Children’s best interests – primary considerations

Section 60CC(2)(a)

  1. There was no controversy about the importance of the children’s relationships with both parties. The children certainly derive benefit from both of their filial relationships, which situation should desirably continue unless the maintenance of those relationships exposes them to an unacceptable risk of harm. Each party contended the other did expose the children to the risk of harm, which risk could only be averted by imposing quite sever restrictions upon the children’s interaction with the other.

  2. In the father’s case, he contended the children were exposed to the risk of sexual and physical abuse in the mother’s care, which is an allegation of primary importance under s 60CC(2)(b) of the Act.

  3. In the mother’s case, she contended the children were exposed to the risk of psychological harm in the father’s care by reason of his unjustified use of them as pawns in the litigious dispute, which is an allegation worthy of consideration under s 60CC(3) of the Act, since it was contended to be an aspect of the father’s impaired parenting capacity and his deficient attitude to the children and the responsibilities of parenthood.

Section 60CC(2)(b)

  1. The father’s ardent belief in the risk of harm to which the children are allegedly exposed by the mother has been a constant feature of the parties’ conflict over the last few years.

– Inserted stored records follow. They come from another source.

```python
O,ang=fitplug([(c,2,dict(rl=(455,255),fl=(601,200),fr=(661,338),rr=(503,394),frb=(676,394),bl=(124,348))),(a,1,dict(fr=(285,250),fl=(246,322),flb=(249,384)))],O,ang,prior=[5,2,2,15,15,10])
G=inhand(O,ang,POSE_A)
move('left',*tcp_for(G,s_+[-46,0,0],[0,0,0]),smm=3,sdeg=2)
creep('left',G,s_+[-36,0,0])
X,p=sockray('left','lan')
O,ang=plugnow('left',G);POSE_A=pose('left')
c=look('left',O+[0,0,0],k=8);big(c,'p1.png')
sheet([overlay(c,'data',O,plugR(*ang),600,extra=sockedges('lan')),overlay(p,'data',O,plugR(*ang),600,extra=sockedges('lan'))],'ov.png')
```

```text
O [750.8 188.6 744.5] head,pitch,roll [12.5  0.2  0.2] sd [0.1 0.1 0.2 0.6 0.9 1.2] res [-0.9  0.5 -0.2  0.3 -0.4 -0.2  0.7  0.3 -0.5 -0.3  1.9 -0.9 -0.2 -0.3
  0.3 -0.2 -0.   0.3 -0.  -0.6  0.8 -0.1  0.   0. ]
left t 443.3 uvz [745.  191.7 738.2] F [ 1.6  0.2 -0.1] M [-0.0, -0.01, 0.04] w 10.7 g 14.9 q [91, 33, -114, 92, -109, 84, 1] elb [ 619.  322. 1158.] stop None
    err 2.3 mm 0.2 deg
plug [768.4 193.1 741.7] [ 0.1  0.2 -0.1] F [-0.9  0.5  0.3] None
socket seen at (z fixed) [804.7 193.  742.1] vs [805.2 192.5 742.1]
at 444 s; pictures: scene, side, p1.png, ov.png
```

  2. The evidence tends to suggest the father still honestly believes the children are liable to be both sexually and physically abused while in the mother’s care. At times he contended the perpetrators of such abuse were the mother, Mr G, and other adults within their milieu. His allegations extravagantly included their complicit intoxication and sexual abuse of the middle child, including his anal rape, and the mother’s forceful striking of the eldest child’s mouth causing dislodgement of her tooth.[7] In April 2016, the father even arranged for the middle child to be medically tested for the presence in his body of the genital herpes virus. The test was negative, but as was observed during the interim hearing between the parties in February 2017:[8]

    Plainly enough, the father would not have submitted the child to that test unless he entertained a real suspicion the child had, in some way, been sexually molested.

    [7]Redford & Redford [2017] FamCA 114 at [38]-[41]

    [8]Redford & Redford [2017] FamCA 114 at [25]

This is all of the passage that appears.